À travers le dédale des petites rues, fraîches et sales, que coloraient aux fenêtres les jacinthes en pots et les capucines agrafées le long des ficelles, ils gagnèrent le Palais-Royal. Un moment, le chapeau de gaze verte disparut derrière un groupe entourant la voiture aux singes. Habillés en marquis, les animaux multipliaient des cabrioles au bout de leurs chaînes, grimaçaient en croquant des noisettes, pour la liesse des badauds, des soldats, des commères et des mitrons. Plus loin, la promeneuse fut arrêtée par ceux qu’amusait un petit Pierrot debout sur le ventre d’une acrobate dont le corps à la renverse formait un arc. On regardait grossir les veines au front de la saltimbanque court-vêtue et haleter sa poitrine dans la guimpe sale. Sur les paillettes et le velours de ce maigre ventre tendu, Pierrot, leste, souriait et se trémoussait. En haut d’une chaise, Jocrisse battait le tambour. La jeune femme essaya de se glisser entre les spectateurs, mais un garçon que chargeait une manne de bouteilles pleines ne parut pas remarquer l’insistance de sa voisine. Omer écarta le butor et creusa dans la foule un passage. Elle remercia d’un regard nouveau. Ce fut l’offre d’une politesse morne et sans joie. Il s’y mêlait tant de tristesse que le jeune homme ne se permit pas de saluer. D’ailleurs, il n’osait en public aborder une élégante de cette condition. Elle portait une toilette trop propre pour une servante, pour une grisette, trop claire pour une bourgeoise, trop simple pour une courtisane digne d’un fashionable. Omer craignit autant de se compromettre que d’être rabroué. Ce n’était plus la solitude des campagnes propice à l’audace. Ici cent yeux railleurs le guettaient sous le chapeau de cuir du manœuvre, sous la casquette de l’ouvrier, l’ombrelle de la flâneuse, le bonnet de la servante cauchoise, la coiffe de la marchande, le bicorne du soldat.
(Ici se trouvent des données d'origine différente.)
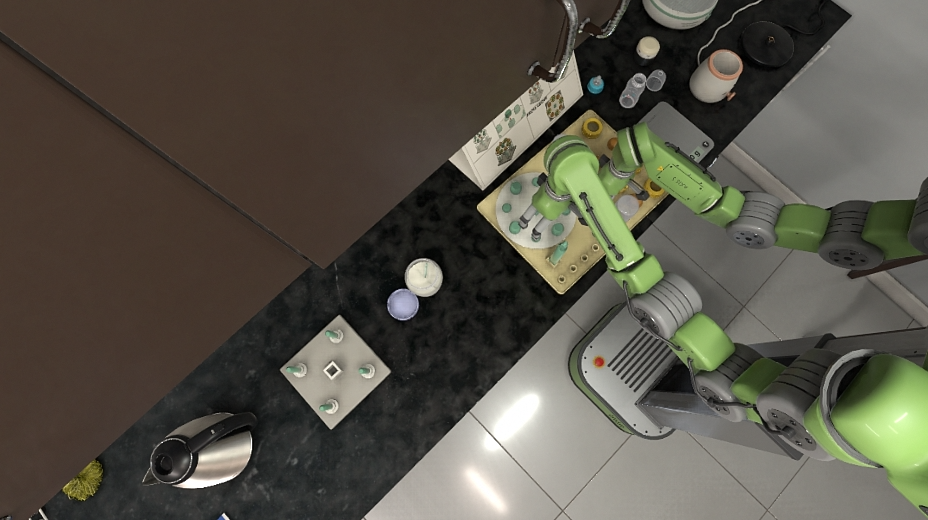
La honte de pécher sous cet examen le détourna de tenter incontinent l’aventure. Mais les soubresauts de son cœur se précipitèrent, au moindre ralentissement de cette marche féminine qui révélait les formes harmonieuses d’une Oréade chantée dans un poème à la grecque. Il eut voulu respirer l’odeur de cette poitrine. Et ce lui devint une obsession physique plus puissante que sa raison. Peu à peu le besoin de cette volupté grandit jusqu’à l’étourdir. Omer appréhendait que la fille ne s’arrêtât pour lui faciliter l’approche. Pourrait-il alors décider son orgueil à risquer l’affront improbable d’être raillé ? Il en douta. Une seule chance de rebuffade, contre cent de bon accueil, suffisait à rendre farouche et timide sa passion envers cette belle personne élégante dans une simple percale brodée d’épis en soie. Surtout il avait peur de la fâcher en lui parlant aussitôt, avant qu’elle fût convaincue par l’assiduité de la poursuite. Et il s’oublia dans cette hésitation. En dépit de son goût, il s’ingénia donc à ne pas la rejoindre. Au bout de la rue, les édifices du Palais-Royal apparurent, ses grilles, et le porche qu’il franchit à la suite de la nymphe. Il souhaita ce miracle : que l’effondrement soudain de la chaussée dans les caves les isolât tous deux, sains et saufs, loin des curiosités, parmi les décombres, les ruines, le silence ; et là, d’elle-même ne le supplierait-elle pas d’accorder aide et protection en échange d’un amour obligeant ? Puis il condamna le ridicule de sa divagation et prit garde aux toiles goudronnées qui remplaçaient, de-ci, de-là, les verres poussiéreux de la toiture. Il entendit les discours du charlatan ventriloque. Était-ce là ce fameux endroit du plaisir parisien ? Planches et plâtre mal ajustés dans les portiques en hautes solives, les façades parallèles des boutiques, avec l’abondance de leurs marchandises diverses, endiguaient la procession de mille femmes découvertes jusqu’au milieu du dos et jusqu’aux cimes de la gorge. En habits sombres, les hommes, gouailleurs et bavards, déclamaient. Une longue arête médiane de loges consacrées à la librairie, au commerce de modes, à la tabletterie, à d’autres menus négoces, divisait en deux courants cette cohue sentant la pommade et la fumée. Le chapeau de gaze verte disparut derrière un groupe de bolivars surannés et de faces à favoris gris : on discutait autour d’une brochure que lisait un jeune homme. Omer ne put rejoindre. Il enragea. Ses nerfs tremblaient dans son corps.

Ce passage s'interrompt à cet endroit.